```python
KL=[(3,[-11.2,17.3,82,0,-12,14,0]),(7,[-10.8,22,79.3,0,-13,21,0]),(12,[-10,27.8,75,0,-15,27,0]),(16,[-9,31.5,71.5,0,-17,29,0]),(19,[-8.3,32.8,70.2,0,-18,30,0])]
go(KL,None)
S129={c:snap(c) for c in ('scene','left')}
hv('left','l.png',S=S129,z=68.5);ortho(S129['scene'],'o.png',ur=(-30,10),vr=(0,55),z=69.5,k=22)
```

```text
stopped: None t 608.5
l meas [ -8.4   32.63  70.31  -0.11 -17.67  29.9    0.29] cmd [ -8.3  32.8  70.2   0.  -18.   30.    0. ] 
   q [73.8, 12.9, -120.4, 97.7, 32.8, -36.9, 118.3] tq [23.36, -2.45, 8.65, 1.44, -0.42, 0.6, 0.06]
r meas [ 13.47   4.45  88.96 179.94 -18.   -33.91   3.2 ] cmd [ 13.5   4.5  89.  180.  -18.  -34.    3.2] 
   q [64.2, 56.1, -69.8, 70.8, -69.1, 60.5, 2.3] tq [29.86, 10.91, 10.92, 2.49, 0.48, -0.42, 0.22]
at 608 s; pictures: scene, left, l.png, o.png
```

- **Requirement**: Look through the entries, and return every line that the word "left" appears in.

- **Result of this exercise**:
S129={c:snap(c) for c in ('scene','left')}
hv('left','l.png',S=S129,z=68.5);ortho(S129['scene'],'o.png',ur=(-30,10),vr=(0,55),z=69.5,k=22)
at 608 s; pictures: scene, left, l.png, o.png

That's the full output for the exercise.